Alrefaie Sumayyah I, Aljoudi Sarah B, Nukaly Houriah Y, Alhawsawi Waseem K, Shadid Asem, AlNasser Sultan, Hariri Jehad
Faculty of Medicine King Abdulaziz University Jeddah Saudi Arabia.
Department of Dermatology, Faculty of Medicine King Abdulaziz University Jeddah Saudi Arabia.
Clin Case Rep. 2025 Apr 1;13(4):e70367. doi: 10.1002/ccr3.70367. eCollection 2025 Apr.

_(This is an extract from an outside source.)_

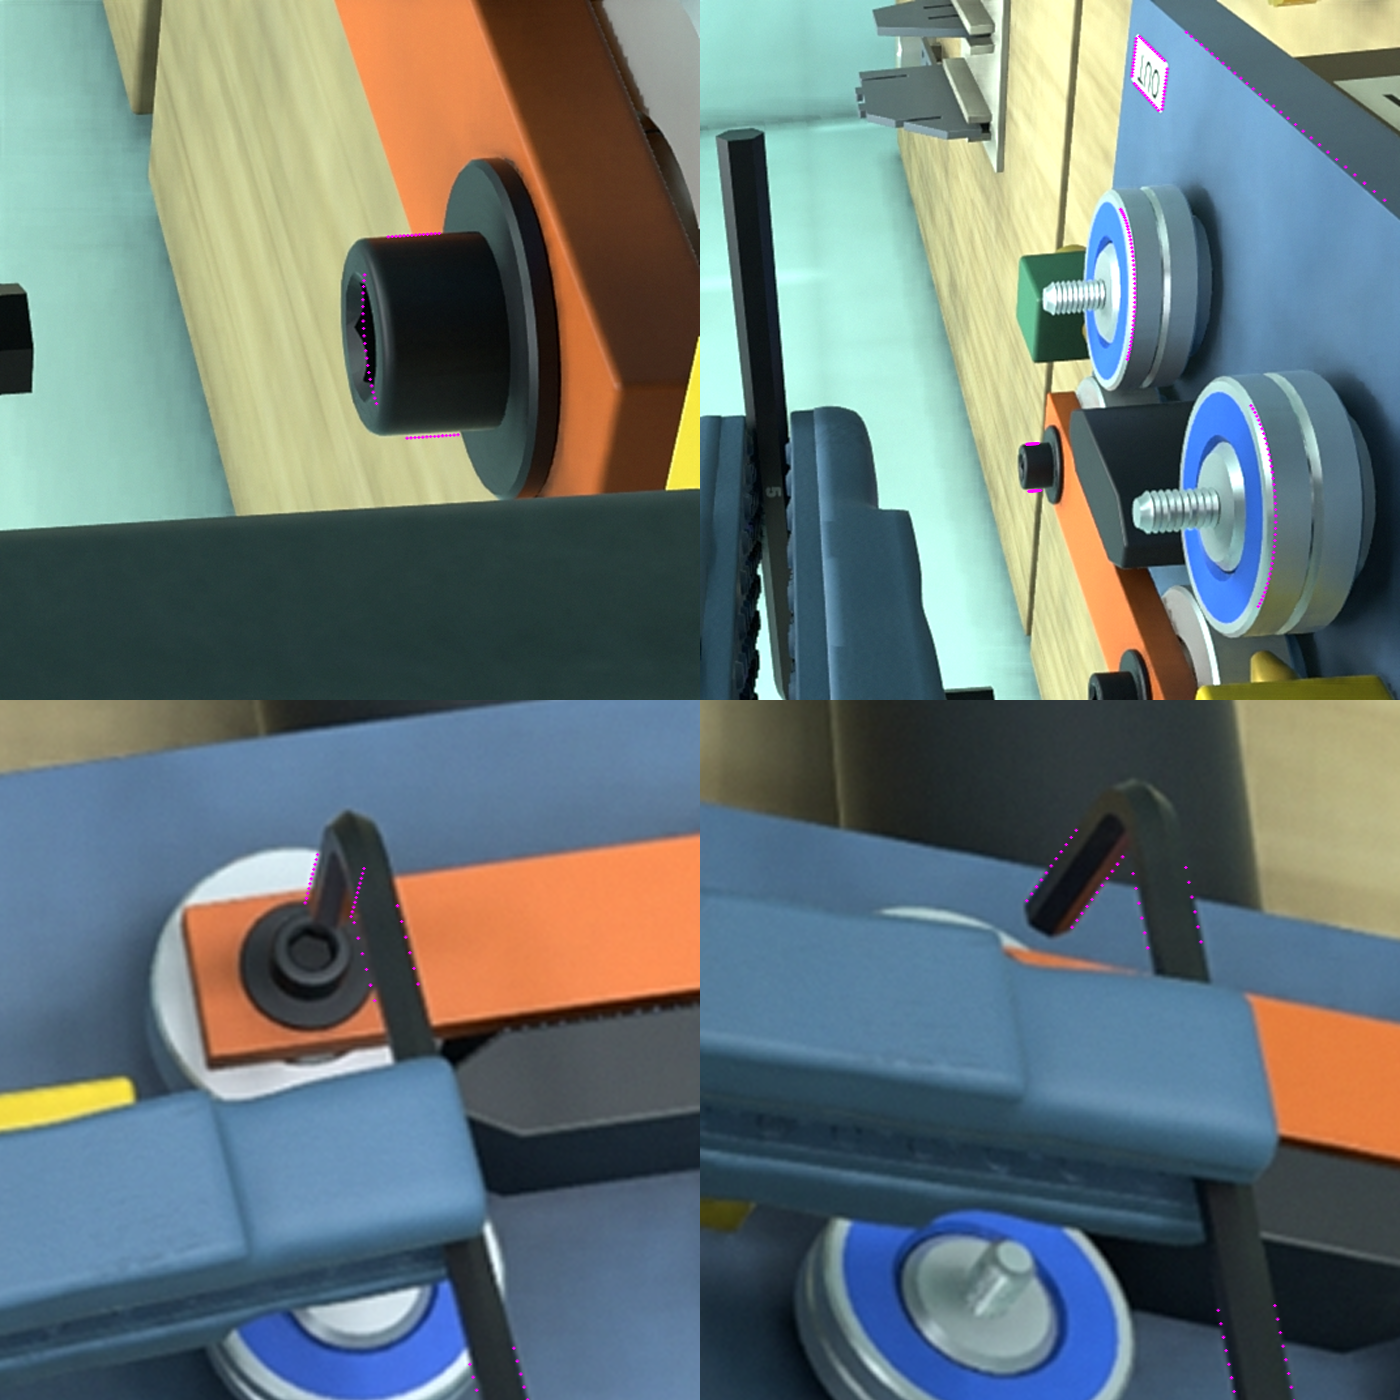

AKE and cutis laxa type ARCL1A are both disorders of elastic fibers characterized histologically by elastin degeneration and/or fragmentation. However, the pathogenesis is thought to be distinct. AKE is an autosomal dominant disorder with an unknown gene mutation. On the other hand, cutis laxa type ARCL1A represents a fibulin five gene mutation. Herein, we present a lady with AKE, and the family history revealed a son with genetically confirmed cutis laxa type ARCL1A. This report might give insight towards the possibility of fibulin gene alterations in the pathogenesis of AKE.
获得性皮肤松弛症(AKE)和ARCL1A型皮肤松弛症均为弹性纤维疾病,组织学特征为弹性蛋白变性和/或断裂。然而,其发病机制被认为是不同的。AKE是一种常染色体显性疾病,基因突变未知。另一方面,ARCL1A型皮肤松弛症表现为纤维连接蛋白5基因突变。在此,我们报告一名患有AKE的女性,家族史显示其儿子经基因检测确诊为ARCL1A型皮肤松弛症。本报告可能为AKE发病机制中纤维连接蛋白基因改变的可能性提供见解。